In one corner of our industry, we have a familiar discussion regarding hypervisors, or — more precisely — software-defined compute.
In another corner, we have a vigorous debate around software-defined networking.
And, closer to home, a completely separate debate around software-defined storage.
Shouldn’t they all be aspects of the same discussion?
What do we gain by preferring a singular, consistent and integrated view of software-defined disciplines — and what do we lose by considering them individually, using a traditional lens?
Wrapping your head around software-defined anything can take some serious effort, if my personal experience is any guide. I do what I can to help explain the key ideas, and why they are important.
A good starting point for wading into the deep end is our familiar server virtualization — something we all have experience with. Seen through a “software defined” lens, we could better describe it as using application policy to dynamically compose compute services.

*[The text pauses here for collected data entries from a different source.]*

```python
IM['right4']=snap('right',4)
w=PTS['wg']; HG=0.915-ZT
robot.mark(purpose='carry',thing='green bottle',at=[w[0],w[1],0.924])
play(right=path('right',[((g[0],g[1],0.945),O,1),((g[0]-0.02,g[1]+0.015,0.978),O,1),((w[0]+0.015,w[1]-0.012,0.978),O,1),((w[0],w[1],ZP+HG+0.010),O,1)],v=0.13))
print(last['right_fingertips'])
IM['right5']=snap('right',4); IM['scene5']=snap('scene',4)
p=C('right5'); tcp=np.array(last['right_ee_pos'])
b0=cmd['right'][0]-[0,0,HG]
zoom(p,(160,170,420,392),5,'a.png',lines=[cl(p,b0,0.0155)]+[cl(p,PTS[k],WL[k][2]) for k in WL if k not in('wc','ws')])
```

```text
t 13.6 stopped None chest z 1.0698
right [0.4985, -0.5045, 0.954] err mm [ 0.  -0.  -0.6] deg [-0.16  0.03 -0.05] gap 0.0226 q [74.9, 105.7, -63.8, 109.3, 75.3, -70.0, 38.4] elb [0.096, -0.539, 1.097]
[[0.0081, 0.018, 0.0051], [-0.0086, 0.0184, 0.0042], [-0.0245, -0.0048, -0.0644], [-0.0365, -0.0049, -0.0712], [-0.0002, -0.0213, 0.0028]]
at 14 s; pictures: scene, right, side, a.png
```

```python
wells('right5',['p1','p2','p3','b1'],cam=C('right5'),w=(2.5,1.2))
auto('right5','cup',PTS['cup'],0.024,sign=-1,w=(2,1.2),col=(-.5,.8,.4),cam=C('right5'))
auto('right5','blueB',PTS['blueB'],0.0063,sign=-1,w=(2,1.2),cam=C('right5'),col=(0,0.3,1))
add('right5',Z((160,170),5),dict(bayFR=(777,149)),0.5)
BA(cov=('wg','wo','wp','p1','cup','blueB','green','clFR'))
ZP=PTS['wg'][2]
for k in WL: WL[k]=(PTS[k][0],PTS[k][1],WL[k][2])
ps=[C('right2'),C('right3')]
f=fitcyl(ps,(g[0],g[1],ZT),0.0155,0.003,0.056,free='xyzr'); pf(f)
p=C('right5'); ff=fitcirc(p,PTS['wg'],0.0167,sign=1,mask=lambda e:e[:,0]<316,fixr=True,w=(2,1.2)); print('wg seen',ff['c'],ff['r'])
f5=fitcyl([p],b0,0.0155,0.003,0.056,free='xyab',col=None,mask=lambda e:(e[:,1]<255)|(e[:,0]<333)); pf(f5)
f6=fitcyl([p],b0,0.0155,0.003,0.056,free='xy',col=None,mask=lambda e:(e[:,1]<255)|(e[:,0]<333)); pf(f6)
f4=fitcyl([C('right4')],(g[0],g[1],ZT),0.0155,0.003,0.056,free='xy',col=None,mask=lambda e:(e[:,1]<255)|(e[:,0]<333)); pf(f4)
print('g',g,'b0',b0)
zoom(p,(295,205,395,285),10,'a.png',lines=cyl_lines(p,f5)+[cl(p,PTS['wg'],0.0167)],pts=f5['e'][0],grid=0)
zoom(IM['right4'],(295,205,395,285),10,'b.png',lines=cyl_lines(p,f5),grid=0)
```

Here’s an application. Here are the server resources and services I want it to have: memory, vCPUs, HA, priority, etc. I express my desires to the hypervisor using a policy, which then dynamically allocates and manages the resources and services on my behalf.
If my requirements change, I simply change the policy — the hypervisor takes care of the messy details of reallocation, rebalancing, etc.
This is not exotic stuff — it’s how hypervisors are used around the world today.
And Now On To Networks …
The “killer app” that drove server virtualization was consolidation: cramming more work onto physical hardware. A very tactical need for efficiency resulted in a very strategic outcome.
The first “killer app” for network virtualization (or software-defined networking) appears to be micro-segmentation — the ability to easily define isolated networks behind the enterprise perimeter, and manage the rules by which they interact — using policies.
This is a big deal, and is worth a short explanation if you're not familiar.
In the last few years, large flat internal networks have proven to be enormous security risks. Attackers can use a footprint gained on one device to probe the entire enterprise network at leisure.
Since no one can keep all the bad guys out all of the time, the logical answer is to segment the network to contain the damage. A desktop in accounts payable shouldn’t be trying to access source code in engineering, as an example.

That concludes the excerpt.